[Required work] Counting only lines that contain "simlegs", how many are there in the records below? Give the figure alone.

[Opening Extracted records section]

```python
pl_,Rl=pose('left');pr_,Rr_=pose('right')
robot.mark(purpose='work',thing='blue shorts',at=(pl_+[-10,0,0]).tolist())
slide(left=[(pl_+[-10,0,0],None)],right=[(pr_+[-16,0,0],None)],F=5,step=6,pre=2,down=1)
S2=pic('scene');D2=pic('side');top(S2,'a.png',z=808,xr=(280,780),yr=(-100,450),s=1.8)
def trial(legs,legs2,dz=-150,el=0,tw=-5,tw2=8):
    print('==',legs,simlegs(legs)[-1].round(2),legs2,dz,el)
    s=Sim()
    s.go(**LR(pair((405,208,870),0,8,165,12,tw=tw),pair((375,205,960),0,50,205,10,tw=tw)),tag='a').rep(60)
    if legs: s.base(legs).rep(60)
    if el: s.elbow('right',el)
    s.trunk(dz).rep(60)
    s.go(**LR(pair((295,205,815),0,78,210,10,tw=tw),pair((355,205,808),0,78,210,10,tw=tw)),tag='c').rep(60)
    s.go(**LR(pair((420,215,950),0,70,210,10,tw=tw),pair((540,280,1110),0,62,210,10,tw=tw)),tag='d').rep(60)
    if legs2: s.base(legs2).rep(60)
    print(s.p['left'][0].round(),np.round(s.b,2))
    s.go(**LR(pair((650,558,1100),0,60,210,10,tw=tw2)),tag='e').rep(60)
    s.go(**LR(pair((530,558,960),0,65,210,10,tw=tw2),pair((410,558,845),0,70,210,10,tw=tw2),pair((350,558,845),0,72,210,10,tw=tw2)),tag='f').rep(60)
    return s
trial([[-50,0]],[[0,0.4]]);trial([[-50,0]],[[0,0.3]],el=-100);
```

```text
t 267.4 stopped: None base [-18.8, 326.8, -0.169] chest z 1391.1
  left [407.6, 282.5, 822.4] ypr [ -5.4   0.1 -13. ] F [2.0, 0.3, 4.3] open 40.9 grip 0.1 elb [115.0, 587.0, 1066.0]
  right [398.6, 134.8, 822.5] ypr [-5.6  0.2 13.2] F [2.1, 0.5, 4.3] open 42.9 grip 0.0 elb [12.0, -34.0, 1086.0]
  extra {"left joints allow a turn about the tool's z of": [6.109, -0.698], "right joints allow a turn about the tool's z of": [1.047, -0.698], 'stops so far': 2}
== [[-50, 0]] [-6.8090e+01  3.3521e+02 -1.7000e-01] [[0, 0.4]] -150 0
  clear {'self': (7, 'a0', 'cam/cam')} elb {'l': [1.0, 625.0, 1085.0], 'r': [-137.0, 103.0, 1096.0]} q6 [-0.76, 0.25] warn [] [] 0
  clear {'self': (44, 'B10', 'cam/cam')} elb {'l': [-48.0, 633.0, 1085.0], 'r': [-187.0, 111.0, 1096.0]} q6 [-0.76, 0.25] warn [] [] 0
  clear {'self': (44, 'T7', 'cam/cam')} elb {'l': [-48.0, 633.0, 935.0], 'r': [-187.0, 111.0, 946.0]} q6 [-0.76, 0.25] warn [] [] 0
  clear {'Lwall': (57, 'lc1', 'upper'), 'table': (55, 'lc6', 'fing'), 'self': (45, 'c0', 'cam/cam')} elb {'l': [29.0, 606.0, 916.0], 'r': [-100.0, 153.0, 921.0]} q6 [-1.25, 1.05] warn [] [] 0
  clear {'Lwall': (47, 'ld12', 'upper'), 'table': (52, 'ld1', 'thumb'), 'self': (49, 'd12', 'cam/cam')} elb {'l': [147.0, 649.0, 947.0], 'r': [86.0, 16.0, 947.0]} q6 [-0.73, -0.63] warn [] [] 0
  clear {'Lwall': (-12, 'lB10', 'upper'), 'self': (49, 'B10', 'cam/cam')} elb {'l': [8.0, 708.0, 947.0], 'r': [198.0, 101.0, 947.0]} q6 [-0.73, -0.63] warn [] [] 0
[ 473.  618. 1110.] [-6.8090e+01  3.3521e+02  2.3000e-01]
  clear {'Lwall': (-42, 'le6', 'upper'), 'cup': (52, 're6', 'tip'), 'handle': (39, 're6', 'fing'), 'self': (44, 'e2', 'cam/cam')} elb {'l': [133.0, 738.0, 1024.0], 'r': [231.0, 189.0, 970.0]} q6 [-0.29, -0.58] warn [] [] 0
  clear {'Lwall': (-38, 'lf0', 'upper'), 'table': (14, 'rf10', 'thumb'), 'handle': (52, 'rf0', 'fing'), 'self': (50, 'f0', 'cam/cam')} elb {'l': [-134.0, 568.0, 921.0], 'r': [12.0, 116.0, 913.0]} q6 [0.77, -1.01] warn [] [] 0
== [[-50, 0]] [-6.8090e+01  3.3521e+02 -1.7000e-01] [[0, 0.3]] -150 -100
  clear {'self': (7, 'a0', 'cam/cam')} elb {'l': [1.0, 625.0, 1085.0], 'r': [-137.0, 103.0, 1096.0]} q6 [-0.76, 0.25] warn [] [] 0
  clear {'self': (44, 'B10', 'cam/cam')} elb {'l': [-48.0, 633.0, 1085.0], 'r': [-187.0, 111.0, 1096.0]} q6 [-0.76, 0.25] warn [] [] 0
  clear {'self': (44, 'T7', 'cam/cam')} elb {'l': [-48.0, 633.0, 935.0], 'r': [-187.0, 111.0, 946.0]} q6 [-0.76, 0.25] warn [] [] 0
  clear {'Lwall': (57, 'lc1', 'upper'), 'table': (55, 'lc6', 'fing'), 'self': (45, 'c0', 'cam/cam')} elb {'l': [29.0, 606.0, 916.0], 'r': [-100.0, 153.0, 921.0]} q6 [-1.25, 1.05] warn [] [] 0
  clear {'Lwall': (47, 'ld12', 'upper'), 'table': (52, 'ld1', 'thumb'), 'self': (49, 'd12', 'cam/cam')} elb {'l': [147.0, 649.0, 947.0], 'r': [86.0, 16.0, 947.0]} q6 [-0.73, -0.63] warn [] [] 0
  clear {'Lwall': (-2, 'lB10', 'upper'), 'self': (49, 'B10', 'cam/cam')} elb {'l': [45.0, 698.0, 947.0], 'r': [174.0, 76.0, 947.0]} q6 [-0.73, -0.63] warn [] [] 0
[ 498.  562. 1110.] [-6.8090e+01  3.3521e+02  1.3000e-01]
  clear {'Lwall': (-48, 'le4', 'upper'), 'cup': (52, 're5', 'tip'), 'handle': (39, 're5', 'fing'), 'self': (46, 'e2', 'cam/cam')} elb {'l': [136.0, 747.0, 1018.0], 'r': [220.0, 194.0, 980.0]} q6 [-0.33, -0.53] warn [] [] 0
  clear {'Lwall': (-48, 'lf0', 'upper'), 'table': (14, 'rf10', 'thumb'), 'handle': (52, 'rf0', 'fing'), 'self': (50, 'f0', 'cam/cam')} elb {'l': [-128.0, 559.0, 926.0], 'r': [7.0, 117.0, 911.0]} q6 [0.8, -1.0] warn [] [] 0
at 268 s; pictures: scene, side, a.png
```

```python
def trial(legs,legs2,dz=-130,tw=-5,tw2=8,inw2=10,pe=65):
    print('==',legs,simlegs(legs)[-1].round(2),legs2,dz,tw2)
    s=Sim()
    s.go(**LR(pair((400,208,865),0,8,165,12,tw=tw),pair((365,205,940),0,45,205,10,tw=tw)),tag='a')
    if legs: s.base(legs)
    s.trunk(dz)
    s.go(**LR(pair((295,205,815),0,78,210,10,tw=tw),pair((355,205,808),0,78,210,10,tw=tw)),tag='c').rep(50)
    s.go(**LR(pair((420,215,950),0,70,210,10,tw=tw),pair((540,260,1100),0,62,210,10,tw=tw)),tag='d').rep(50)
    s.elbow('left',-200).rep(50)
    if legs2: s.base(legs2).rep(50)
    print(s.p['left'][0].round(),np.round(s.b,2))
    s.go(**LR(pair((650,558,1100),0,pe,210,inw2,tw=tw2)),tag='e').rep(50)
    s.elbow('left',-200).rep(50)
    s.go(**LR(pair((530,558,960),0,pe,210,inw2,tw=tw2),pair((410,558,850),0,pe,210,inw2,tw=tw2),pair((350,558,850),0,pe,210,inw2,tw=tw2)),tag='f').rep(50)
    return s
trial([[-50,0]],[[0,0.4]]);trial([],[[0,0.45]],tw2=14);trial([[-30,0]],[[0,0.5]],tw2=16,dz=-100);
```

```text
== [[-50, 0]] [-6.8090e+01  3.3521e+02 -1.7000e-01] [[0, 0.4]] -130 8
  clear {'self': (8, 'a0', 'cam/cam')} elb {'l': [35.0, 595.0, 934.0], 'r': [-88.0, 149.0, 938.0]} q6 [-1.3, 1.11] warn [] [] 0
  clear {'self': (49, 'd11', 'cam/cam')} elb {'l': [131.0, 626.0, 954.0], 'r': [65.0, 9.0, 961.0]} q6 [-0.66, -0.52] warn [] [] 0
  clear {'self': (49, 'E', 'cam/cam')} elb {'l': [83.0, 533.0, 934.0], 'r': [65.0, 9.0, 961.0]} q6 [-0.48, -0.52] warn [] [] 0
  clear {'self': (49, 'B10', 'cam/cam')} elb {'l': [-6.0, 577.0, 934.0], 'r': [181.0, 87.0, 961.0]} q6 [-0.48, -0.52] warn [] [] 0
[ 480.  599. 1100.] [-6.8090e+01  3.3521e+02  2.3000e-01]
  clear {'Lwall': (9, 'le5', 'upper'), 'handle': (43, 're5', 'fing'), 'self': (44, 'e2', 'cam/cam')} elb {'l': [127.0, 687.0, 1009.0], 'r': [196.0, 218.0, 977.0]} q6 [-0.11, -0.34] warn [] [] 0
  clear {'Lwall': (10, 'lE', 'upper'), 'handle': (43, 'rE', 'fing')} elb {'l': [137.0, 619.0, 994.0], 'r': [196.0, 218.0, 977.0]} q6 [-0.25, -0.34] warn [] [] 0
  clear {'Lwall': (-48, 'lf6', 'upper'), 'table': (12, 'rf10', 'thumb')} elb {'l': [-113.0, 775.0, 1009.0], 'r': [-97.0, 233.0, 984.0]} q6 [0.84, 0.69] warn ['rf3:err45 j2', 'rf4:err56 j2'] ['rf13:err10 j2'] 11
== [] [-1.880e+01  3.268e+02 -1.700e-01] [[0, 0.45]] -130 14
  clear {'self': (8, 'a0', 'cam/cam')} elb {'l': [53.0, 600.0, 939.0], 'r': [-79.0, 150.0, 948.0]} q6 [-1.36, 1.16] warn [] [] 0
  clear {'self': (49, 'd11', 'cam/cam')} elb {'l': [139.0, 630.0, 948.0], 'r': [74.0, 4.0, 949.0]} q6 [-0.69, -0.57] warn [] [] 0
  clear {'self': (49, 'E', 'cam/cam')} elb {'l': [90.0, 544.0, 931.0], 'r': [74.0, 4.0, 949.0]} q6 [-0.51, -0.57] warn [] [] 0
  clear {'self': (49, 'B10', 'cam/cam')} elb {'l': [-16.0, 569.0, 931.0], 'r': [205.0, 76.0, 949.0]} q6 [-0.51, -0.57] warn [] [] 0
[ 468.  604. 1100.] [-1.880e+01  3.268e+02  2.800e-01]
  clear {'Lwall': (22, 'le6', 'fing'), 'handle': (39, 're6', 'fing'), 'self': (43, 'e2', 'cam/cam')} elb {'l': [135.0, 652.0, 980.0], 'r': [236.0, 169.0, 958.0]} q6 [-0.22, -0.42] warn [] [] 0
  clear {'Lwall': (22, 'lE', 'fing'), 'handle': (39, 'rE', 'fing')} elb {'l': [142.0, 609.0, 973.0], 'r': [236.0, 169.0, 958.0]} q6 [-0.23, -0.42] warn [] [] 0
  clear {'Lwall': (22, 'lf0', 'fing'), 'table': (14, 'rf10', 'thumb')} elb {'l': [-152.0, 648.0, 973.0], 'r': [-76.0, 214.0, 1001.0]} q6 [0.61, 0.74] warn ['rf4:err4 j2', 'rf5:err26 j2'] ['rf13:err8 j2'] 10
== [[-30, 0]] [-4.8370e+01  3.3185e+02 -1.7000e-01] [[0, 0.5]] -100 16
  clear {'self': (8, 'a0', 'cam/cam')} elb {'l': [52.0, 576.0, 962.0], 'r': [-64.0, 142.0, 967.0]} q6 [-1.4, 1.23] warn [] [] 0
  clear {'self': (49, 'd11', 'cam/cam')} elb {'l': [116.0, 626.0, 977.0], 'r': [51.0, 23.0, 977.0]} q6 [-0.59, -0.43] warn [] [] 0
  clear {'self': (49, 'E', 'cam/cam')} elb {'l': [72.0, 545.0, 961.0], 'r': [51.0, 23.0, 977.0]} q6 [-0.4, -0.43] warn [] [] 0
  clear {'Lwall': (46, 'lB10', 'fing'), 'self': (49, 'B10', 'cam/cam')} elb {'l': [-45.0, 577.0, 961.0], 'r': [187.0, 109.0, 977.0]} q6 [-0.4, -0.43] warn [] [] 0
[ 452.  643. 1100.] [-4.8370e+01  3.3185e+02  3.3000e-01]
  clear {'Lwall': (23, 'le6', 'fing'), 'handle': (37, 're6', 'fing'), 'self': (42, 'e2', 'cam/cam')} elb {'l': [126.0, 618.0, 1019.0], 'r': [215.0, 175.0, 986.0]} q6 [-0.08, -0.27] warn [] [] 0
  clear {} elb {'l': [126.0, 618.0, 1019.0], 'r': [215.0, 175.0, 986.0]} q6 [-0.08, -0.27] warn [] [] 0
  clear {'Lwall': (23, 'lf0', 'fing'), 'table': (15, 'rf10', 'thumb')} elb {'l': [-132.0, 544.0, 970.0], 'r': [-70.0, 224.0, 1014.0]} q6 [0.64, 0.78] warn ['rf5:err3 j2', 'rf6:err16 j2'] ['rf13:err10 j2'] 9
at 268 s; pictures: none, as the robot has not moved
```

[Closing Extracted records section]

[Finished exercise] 2